The question is not "is there anything that would clearly be burdensome?", but "am I confident enough that I am complying with these items, as retroactively interpreted by regulators?"
You need to pay a lawyer to evaluate that for you, that's the cost, not whoever the bills sponsor says this is intended to target.
Can you cite an example of one of these requirements that you wouldn't be confident in being able to comply with? Also: how much do you think a legal consult costs? For any one item, I think we're talking a couple hundred bucks.
Almost all of the language in the section we're referring to applies to just one requirement, which is to make data tech companies retain about consumers available upon request to those consumers. That's something responsible companies already do, many because they're already by regulation required to do so.
Just popping in to say that I've never had an invoice less than $800 from any firm I've ever hired, and those were very small things. Data privacy-related stuff tends to be way more complicated, and if my company didn't have me, basic data privacy stuff would cost them tens of thousands a year just in legal.
Most competent lawyers cost $400+/hr. For them to review your internal compliance policies and procedures (including your opt-in/out procedures. etc), privacy policy, etc. you could easily be looking at a few hundred hours. That doesn't include the external auditors that the bill wants you to have.
As you said in one of your comments, fortunately this bill as written will never come into law, both due to its implications, and the fact that its author is a single member of a minority party. This is one instance in which I am happy with our system of government.
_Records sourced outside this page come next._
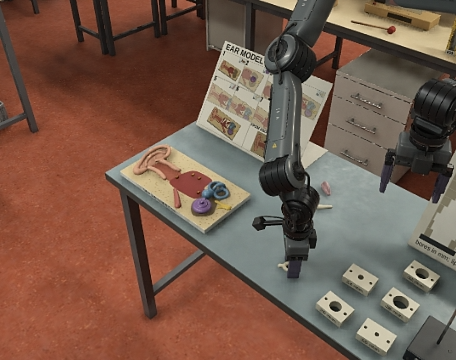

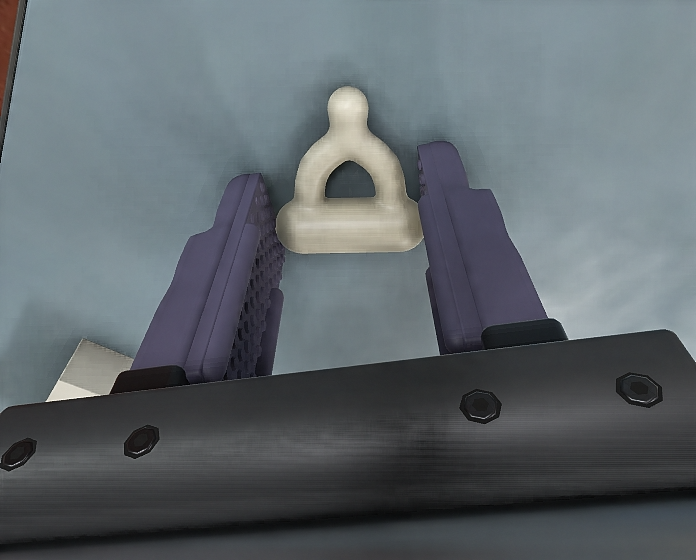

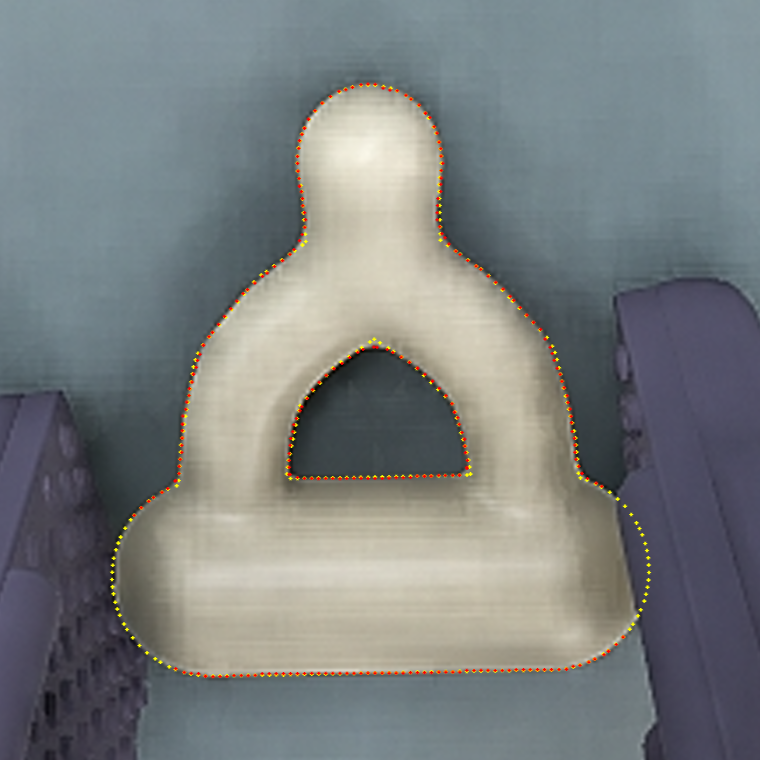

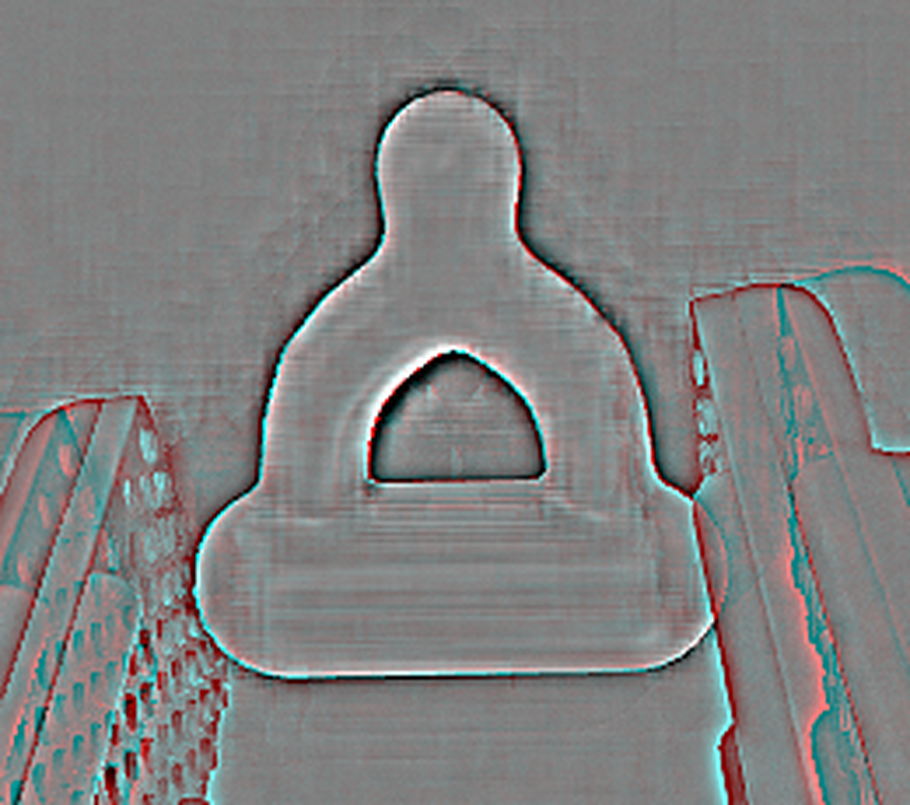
This proposal doesn't require companies to do formal internal compliance reviews. It's not SOX or GLBA. For most startups, the legal overhead here would probably amount to a few phone calls with a lawyer.
My read is that it's less onerous than the California privacy statute that already covers a huge fraction of tech startups.
We do both security and privacy engineering work for our clients, most of whom are encumbered in one way or another by regs, and it is not the norm for legal to do line-item review of policies and procedures. SOC2 Type 1 audits are much closer to a mainstream practice, would almost certainly satisfy the "data protection" requirements in any rule the FTC would come up with, and certainly do not involve "a few hundred hours" of legal.
That's just not accurate. You should read pages 26-33 in detail. It wants external auditors to come in, and while consultation with a lawyer isn't required, companies would offensively have to use them to review everything they do, lest they be found non-compliant. That could easily range into hundreds of hours of legal work.
I believe I'm one of the "auditors or independent technical experts" this bill refers to (trust me, we don't need Wyden's help getting work), and for the most part the only time we talk to client legal is when we're negotiating our contract. Note also the "if reasonably possible" attached to getting external assessment.
You need to pay a lawyer to evaluate that for you, that's the cost, not whoever the bills sponsor says this is intended to target.